Dear Leaning In To Understand:
To learn why bending forward feels better for your dad, let's first do a quick study of stenosis.
The word "stenosis" means a narrowing. It can occur in many passageways in the body (you may have heard of a stenosis in a blood vessel or a heart valve, for example). Spinal stenosis refers to a narrowing of the canal formed by the body's interlocking vertebral bones. Stacked one atop of the other, these bones form a passageway (known as the spinal canal) through which the spinal cord runs.
Anything that narrows the canal—or the holes through which spinal nerves exit—can cause spinal stenosis. In many people, spinal stenosis happens as part of the natural aging process. When the stabilizing cushions in between the bones of our spines break down with time, the body compensates by building more bone. With little room to spare in the spine, these bony growths can narrow the canal and put pressure on the spinal cord and nerves. The lower back and neck are often affected due to the excess wear-and-tear these areas endure.

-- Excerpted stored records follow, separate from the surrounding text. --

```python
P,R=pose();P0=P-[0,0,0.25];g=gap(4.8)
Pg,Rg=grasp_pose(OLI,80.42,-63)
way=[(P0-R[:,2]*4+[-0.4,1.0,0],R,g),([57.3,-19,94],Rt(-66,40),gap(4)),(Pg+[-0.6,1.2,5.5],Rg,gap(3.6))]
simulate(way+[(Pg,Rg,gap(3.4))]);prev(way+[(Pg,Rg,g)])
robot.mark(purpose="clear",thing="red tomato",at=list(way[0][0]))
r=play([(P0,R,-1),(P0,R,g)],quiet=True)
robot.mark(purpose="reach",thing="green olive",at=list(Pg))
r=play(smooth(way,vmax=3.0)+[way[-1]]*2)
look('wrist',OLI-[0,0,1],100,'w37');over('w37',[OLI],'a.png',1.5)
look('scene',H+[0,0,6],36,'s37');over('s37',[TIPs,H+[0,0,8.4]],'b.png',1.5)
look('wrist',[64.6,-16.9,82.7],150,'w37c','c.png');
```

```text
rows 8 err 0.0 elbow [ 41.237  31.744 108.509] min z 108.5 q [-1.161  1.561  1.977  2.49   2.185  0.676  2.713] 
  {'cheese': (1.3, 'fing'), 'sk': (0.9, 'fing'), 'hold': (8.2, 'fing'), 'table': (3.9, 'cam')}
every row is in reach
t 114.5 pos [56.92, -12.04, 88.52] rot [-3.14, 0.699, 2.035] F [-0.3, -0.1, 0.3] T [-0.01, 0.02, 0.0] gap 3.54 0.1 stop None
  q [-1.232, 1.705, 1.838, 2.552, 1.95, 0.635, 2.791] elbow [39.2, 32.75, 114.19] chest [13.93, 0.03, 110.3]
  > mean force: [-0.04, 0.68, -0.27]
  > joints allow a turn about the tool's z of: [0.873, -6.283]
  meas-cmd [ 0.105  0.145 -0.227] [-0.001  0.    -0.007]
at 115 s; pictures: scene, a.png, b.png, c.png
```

Stenosis most commonly appears in people over 60 years of age (Kalichman, 2009). Like other age-related changes, it can cause problems for some and go unnoticed in others. If symptoms occur, they can be similar to a pinched nerve, and often affect both sides of the body.
What your dad experiences are tell-tale symptoms of lumbar stenosis—pain that travels into one or both legs that is worse with walking and helped by bending forward (Lurie, 2016). When your father leans forward, he rounds his spine—this posture creates more space in between the bones of his lower back, relieving some of the pressure that is causing his pain.